1. Why build an audio network?  View Answer

2. What types of audio networks exist? View Answer

3. What are the advantages of a Wheatstone Composite Network? View Answer

4. What audio challenges exist in the HD environment? View Answer

5. What is the AE-Net ? View Answer

6. Why are Vorsis processors unique? View Answer

7. What are the newest alternatives in broadcasting? View Answer



Why Build an Audio Network?


A networked audio system is a collection of components designed to accept audio input signals, manipulate them with processes such as equalization and mixing, and make them available throughout the system. It differs from traditional audio consoles and routers in that a mechanism is provided to  transport audio in digital format throughout the system via some sort of high speed interconnects. This ability to transport audio around without a complex and expensive wiring infrastructure of patch bays, tie lines, punch blocks, distribution amplifiers, and match boxes makes a networked system much easier to design, maintain, expand, and modify.

In a typical networked system, some sort of localized input-output satellite rack or node is located wherever there are audio source or destination devices.
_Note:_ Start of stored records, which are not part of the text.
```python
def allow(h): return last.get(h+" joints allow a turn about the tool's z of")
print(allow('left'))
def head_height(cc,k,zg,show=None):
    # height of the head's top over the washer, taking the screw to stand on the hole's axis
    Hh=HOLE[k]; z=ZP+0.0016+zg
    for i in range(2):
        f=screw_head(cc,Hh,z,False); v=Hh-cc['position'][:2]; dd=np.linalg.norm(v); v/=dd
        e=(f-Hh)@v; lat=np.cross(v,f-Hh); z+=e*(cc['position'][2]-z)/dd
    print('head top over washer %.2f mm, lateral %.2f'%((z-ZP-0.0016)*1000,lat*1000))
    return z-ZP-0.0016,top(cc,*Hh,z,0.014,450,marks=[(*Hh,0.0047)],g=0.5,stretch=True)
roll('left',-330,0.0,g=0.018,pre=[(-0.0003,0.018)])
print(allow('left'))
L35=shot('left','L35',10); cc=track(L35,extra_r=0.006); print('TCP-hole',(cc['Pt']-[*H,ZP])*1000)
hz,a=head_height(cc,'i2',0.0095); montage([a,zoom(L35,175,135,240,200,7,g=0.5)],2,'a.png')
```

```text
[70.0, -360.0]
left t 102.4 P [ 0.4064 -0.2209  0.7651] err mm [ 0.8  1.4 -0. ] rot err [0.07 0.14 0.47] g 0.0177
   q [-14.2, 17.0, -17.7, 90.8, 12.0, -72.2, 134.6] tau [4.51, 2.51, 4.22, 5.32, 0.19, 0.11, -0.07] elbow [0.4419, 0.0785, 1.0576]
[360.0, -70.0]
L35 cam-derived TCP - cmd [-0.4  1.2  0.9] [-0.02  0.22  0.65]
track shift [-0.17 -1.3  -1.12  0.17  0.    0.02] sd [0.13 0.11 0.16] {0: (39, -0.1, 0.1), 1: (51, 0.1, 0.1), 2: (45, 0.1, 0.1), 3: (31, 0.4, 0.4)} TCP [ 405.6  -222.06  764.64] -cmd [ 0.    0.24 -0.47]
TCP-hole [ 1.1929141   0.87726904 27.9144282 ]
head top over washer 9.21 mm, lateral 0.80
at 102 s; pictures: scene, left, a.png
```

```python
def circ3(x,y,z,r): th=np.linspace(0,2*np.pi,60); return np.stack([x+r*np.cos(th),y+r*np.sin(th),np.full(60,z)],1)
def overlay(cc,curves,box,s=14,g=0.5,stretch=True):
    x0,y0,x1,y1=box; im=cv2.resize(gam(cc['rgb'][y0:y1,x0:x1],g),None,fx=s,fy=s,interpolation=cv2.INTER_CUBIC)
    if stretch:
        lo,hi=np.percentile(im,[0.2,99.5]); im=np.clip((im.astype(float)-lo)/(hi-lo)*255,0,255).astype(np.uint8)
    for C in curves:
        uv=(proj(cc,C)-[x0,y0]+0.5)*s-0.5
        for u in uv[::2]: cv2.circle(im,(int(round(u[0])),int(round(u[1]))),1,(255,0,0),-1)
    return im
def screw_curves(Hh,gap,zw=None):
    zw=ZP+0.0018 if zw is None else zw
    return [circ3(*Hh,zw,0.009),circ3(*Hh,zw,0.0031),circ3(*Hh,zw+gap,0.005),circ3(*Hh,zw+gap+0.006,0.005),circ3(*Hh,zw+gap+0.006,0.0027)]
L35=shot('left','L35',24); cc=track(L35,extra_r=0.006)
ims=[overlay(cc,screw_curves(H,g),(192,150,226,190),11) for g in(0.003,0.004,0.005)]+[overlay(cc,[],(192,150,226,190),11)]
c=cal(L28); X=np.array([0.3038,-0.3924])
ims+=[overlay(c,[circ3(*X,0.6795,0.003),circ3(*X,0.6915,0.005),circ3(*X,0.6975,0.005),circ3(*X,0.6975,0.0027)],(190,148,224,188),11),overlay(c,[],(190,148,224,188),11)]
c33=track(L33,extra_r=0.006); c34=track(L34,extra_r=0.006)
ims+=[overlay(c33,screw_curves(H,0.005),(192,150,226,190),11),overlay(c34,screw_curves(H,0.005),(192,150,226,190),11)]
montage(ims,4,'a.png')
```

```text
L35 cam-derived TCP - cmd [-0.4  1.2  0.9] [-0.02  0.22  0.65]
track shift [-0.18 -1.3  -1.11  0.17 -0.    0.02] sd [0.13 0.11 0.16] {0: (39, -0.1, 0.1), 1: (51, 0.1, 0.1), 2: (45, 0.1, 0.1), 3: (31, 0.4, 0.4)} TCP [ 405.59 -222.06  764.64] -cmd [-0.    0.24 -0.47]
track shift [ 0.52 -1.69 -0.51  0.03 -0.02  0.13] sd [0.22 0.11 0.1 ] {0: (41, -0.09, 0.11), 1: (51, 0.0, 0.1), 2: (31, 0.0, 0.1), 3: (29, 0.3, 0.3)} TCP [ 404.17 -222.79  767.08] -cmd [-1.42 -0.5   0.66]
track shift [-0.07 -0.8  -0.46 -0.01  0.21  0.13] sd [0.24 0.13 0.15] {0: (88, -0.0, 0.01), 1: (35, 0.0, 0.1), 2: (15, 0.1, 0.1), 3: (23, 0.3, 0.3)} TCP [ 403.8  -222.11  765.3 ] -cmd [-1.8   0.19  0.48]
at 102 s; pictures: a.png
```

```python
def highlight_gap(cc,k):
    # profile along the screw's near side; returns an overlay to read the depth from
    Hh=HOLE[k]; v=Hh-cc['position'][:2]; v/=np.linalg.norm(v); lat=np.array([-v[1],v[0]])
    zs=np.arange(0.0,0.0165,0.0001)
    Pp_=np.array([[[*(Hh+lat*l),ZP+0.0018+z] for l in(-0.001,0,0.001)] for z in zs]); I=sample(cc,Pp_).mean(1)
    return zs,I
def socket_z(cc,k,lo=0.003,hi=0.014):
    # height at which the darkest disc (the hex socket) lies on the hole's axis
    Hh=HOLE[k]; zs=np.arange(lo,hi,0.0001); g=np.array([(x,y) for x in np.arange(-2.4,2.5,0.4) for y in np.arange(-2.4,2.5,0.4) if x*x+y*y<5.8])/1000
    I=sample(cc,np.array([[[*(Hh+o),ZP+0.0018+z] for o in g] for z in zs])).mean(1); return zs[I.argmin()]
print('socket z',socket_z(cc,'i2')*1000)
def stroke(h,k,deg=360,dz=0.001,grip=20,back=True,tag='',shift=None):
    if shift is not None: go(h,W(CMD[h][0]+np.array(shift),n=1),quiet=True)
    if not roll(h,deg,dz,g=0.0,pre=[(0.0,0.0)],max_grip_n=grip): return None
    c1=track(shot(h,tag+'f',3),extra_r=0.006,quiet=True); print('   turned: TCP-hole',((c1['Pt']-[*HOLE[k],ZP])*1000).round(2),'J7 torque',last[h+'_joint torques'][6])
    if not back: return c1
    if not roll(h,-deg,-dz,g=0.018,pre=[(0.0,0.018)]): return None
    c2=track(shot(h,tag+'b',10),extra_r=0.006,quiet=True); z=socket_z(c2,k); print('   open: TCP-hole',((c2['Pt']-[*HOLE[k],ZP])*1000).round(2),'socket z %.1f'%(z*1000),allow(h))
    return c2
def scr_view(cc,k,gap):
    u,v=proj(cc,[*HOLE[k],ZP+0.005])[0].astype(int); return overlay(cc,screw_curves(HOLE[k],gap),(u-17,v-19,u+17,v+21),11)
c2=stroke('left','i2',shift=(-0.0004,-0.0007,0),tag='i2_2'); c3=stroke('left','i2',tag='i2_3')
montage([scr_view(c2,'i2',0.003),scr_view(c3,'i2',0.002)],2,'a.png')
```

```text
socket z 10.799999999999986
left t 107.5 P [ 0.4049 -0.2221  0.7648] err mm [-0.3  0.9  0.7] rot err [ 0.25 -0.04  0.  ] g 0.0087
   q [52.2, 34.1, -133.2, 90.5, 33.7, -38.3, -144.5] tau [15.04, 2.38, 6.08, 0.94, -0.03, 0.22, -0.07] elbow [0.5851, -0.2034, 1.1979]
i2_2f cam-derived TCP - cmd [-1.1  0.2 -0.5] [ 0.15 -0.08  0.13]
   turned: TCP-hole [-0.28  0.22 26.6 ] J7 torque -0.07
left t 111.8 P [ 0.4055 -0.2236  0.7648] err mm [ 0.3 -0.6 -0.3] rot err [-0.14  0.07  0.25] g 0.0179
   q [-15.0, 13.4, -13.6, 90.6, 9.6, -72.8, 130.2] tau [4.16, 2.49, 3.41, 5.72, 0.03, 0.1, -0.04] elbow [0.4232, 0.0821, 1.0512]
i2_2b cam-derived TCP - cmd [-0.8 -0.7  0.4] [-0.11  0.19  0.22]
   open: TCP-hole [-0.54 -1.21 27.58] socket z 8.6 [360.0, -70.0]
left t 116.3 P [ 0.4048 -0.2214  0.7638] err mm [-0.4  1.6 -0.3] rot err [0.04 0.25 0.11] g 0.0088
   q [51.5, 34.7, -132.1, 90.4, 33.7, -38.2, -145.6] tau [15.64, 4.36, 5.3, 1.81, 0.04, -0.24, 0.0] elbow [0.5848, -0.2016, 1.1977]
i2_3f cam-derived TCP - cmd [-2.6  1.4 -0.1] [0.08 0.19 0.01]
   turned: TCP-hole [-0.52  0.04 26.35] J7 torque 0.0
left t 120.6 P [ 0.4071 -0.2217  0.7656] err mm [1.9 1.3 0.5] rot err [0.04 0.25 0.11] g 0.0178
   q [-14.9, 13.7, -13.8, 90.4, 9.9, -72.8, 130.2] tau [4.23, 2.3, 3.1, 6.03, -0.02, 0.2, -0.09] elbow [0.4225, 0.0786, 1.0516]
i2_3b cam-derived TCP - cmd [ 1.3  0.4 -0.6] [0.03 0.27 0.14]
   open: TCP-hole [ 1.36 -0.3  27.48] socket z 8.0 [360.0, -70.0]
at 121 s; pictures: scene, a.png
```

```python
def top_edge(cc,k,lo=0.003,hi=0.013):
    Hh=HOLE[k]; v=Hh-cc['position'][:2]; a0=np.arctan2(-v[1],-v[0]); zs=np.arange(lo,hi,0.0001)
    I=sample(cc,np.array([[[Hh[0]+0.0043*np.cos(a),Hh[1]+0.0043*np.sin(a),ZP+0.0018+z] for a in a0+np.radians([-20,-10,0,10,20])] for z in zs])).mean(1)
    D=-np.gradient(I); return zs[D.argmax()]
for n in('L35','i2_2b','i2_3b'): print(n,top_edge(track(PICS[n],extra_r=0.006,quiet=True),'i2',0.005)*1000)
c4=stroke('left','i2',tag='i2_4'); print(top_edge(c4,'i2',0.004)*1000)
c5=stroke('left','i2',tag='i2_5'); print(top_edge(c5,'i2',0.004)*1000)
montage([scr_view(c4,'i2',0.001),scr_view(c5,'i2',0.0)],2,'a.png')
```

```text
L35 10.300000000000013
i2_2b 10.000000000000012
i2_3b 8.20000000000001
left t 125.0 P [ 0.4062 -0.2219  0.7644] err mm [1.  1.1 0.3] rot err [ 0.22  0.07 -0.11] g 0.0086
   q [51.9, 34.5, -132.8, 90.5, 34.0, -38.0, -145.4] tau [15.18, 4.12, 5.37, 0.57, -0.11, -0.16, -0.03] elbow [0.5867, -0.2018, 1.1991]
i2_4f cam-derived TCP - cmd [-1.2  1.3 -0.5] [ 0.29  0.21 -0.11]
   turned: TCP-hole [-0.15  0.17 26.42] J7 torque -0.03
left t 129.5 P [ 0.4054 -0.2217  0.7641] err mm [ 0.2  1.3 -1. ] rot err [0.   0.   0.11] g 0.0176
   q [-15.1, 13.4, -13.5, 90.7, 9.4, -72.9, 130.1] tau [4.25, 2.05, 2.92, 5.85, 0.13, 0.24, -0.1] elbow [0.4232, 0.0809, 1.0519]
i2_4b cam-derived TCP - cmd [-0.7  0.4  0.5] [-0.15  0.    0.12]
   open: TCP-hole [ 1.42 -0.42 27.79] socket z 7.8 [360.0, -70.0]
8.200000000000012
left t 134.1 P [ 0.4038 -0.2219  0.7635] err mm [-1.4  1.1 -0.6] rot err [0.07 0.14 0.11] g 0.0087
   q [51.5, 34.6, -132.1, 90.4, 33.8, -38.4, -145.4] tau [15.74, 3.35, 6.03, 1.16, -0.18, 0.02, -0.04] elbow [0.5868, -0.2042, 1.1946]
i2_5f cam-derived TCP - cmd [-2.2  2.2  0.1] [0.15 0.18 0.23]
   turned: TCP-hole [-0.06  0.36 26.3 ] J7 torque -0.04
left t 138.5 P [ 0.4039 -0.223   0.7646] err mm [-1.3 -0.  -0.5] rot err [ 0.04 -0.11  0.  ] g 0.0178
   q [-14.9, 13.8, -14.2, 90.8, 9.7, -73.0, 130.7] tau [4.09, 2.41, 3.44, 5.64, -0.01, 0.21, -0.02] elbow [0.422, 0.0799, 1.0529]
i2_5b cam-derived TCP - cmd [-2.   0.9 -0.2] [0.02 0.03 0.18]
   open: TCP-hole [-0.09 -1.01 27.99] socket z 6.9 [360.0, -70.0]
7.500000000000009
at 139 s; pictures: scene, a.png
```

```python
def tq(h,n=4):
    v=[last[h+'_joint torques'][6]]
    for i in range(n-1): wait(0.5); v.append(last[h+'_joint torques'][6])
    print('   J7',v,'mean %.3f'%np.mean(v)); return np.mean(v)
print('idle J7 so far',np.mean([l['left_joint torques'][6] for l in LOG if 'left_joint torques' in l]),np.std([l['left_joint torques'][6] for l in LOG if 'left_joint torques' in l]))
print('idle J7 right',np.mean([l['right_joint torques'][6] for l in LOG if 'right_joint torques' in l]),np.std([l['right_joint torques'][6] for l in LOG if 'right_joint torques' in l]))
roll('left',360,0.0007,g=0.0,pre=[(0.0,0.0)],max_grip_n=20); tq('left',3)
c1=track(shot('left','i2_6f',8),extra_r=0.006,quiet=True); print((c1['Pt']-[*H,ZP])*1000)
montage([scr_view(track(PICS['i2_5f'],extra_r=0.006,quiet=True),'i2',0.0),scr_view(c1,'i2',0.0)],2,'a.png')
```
The inputs and/or outputs of these audio devices are wired to this local rack with generally short, simple, and standardized cables. The local racks in turn connect together via the high speed interconnects which are usually Cat-5 or - 6 cables that may already exist in the facility. In the Wheatstone system, each one of these Cat-5 cables can carry 128 audio signals and simultaneous logic and control information. One of these cables is usually ample for all of the audio and logic needed in a control room or studio. A system installation becomes mainly mechanical; i.e. mount the equipment into the racks, plug the audio device wiring (which can frequently come with the system) in, and plug in the network cables connecting the rooms together.

In the Wheatstone system, once installed, every audio device, every mix, and every logic function is instantly available through out the whole system. The long hours of the past spent crawling behind and under consoles to wire up input connectors and logic ports are not needed. And should a cross connection change be required it can be executed in seconds with a mouse click.

A further benefit of a networked system such as the Wheatstone Bridge is that all system configuration and control settings can be managed from one central point via password-protected software. All connections, settings and functions are always available for inspection, activation, or modification. Mapping connections, changing signal names, setting up a logic function, adding more channels, changing a format to surround sound, implementing an intercom, etc. all can be managed in the Wheatstone system on line and while the system is ON AIR. Or if preferred changes can be made off line (say while on the flight over) and then later uploaded to the system in seconds.


What Types of Audio Networks Exist?


Router based: A router-based system is built using a centralized digital audio router with secondary or satellite router frames in studios and control rooms. Some of these systems have integrated mixing with control surfaces while others use separate consoles, which are then wired to router frames. In either case, once the audio has been brought in to the router, it is distributed to other frames via the high speed interconnects. Because the router handles all of the networked audio a major system constraint is the overall size or capability of the router and the size and capability of the satellite frames and their ssociated network links. The system capability must be large enough to handle all current and future audio requirements if it is to benefit from the advantages of a networked system. It can be difficult asserting whether the capabilities of the router are sufficient because in some systems router channels are needed unexpectedly, say to get metering information back to control surfaces, or to bring mixes back into the system, etc. Additionally, some router based systems handle logic functions directly within the system while others require an additional network and maybe even PCs to deal with logic. In larger systems, careful planning and investigation should be made to assure that the router is sufficient for the scope of the project. For router based systems that use traditional consoles, some sort of wiring infrastructure such as punch blocks is generally needed in each location due to the large number of fixed, inflexible connections required to the consoles. Depending on the type of router, a large punch block system may be required in the TOC as well to provide for cross connects and distribution amplifiers that may be needed to properly connect the output mixes.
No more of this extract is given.